A entrada em vigor do novo Código Civil brasileiro, segundo o presidente em exercício do TST, pode funcionar como fator adicional de estímulo ao atraso no pagamento de débitos trabalhistas pela parte executada na Justiça. O artigo 406 do novo Código Civil prevê que os juros de mora aplicáveis aos débitos resultantes de ações civis, desde o dia 11 deste mês, devem acompanhar a taxa fixada para pagamento de impostos devidos à Fazenda Nacional. Atualmente, essa taxa é a Selic (Sistema de Liquidação e Custódia do Banco Central) que está fixada em 25% ao ano, ou cerca de 2% ao mês. O TST ainda não decidiu a taxa de juros que vai propor no anteprojeto.

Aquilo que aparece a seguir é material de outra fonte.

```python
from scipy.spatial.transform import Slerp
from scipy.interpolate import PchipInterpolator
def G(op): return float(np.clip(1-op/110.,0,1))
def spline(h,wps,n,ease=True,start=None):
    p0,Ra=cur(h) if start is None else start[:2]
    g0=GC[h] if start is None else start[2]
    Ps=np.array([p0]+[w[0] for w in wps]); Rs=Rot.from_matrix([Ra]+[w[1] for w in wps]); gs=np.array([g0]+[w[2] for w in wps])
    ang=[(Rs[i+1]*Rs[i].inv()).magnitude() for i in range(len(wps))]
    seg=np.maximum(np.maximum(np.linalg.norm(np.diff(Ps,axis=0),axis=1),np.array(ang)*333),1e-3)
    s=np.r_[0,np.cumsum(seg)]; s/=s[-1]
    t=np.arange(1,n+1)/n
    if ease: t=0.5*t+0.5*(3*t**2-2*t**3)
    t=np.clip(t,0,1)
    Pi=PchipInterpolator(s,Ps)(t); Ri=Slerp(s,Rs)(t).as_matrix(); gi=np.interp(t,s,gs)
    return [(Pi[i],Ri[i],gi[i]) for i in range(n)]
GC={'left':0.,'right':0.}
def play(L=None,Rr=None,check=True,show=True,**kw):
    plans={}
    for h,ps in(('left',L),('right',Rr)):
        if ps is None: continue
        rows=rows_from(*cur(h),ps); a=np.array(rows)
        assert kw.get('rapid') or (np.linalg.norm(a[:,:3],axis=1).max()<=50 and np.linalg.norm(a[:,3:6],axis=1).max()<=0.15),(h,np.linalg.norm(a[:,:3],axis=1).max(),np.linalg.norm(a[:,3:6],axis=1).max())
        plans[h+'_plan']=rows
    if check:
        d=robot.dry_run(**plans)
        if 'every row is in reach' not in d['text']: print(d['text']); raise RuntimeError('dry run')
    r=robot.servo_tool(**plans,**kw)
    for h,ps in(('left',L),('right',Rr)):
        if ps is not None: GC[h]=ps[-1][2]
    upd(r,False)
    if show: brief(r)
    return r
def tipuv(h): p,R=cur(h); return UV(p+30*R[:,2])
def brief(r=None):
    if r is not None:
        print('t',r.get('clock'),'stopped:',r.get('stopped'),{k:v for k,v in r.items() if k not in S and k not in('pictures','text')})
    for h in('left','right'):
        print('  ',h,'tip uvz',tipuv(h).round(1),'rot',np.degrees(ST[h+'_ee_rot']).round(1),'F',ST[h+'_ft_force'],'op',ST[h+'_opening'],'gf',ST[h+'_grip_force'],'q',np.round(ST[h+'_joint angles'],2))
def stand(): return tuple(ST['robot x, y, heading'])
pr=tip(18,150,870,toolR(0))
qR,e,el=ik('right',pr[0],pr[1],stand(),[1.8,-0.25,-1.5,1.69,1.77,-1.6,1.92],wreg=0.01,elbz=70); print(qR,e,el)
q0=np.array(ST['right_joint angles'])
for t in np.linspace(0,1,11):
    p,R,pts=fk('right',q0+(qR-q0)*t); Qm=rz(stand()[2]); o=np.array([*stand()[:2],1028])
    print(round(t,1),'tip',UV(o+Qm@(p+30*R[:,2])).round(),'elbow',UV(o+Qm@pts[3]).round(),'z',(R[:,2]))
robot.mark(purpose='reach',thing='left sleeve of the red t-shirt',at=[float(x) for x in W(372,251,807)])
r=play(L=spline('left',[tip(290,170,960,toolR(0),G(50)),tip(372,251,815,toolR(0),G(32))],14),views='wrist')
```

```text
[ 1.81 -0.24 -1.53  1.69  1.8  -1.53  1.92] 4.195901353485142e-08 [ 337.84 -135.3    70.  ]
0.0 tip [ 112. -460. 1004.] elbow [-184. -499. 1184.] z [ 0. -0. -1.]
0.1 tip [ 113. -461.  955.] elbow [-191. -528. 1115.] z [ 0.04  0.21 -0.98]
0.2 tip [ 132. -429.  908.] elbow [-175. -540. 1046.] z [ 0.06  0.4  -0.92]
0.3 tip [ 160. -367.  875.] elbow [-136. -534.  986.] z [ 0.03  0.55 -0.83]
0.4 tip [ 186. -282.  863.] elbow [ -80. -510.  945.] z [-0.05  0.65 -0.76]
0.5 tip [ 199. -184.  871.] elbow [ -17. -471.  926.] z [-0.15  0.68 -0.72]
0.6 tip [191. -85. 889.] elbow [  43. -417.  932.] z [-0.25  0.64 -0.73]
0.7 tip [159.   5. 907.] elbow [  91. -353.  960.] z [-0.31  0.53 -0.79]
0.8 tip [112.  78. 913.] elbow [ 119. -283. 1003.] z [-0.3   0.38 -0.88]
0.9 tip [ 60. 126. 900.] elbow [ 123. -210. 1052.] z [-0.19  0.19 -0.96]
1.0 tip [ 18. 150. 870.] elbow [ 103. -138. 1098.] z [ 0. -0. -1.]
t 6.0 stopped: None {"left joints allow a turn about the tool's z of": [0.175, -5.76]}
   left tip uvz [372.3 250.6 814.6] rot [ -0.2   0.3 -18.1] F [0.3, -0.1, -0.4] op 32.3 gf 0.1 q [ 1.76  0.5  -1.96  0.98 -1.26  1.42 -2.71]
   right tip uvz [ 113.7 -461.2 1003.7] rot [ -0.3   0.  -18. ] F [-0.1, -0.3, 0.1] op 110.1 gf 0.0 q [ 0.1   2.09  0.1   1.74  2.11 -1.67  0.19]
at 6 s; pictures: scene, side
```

Improbidade Administrativa

A procuradora-geral de Justiça do Paraná, Maria Tereza Uille Gomes, assinou recomendação aos membros do MP do Estado para que os promotores com atribuição em matéria de improbidade administrativa continuem ajuizando em primeira instância ações contra autoridades acusadas de improbidade, mesmo após a edição da Lei nº 10.628, de 24 de dezembro de 2002. A lei instituiu o foro privilegiado para agentes políticos, mesmo após o fim do mandato. A orientação é para que os promotores aleguem a inconstitucionalidade da lei em cada uma das ações civis públicas que ajuizarem contra agentes políticos acusados de conduta ímproba. Assim, ficará a cargo do juiz de primeiro grau para o qual for distribuída a ação julgar se ela deve ou não ser analisada por tal instância. A recomendação da Procuradoria-Geral de Justiça é para que os promotores continuem atuando normalmente nos inquéritos civis instaurados com base na Lei de Improbidade.


Danos materiais
  O dano material é uma lesão concreta que afeta um interesse relativo ao patrimônio da vítima. Assim, a perda de bens materiais deve ser indenizada, de modo que cada desfalque no patrimônio de alguém lesado é um dano a ser reparado civilmente e de forma ampla. Com esse entendimento, a Terceira Turma do STJ, por maioria de votos, acolheu parcialmente recurso de Lívia Brunetti contra decisão do Tribunal de Alçada do Estado de São Paulo não considerando novo pedido de indenização por danos materiais, decorrentes de acidente de trânsito.


Pró-álcool suspenso
  O ministro Ilmar Galvão do STF deferiu liminar na Ação Direta de Inconstitucionalidade (ADI 2823) e suspendeu os dispositivos da lei estadual que criou o Programa de Incentivo às Usinas Produtoras de Álcool (PRO-ÁLCOOl) no estado de Mato Grosso. A ação se fundamenta no dispositivo constitucional que veda a concessão de benefícios fiscais quanto ao Imposto sobre Circulação de Mercadorias e Serviços (ICMS) sem que haja prévio convênio entre todos os estados da federação e o Distrito Federal.
O Plenário aprecará a manutenção da liminar após o fim das férias forenses.

Vinculação vedada
  A Quinta Turma do Tribunal Superior do Trabalho desobrigou o município de São Caetano do Sul (SP) a pagar diferenças salariais a um grupo de servidores que, em sentença e decisão de segundo grau, havia assegurado reajuste de vencimentos com base na vinculação ao salário mínimo. A Constituição veda a vinculação do salário mínimo para qualquer fim, explicou o relator do recurso do Município no TST, juiz convocado Walmir Oliveira da Costa.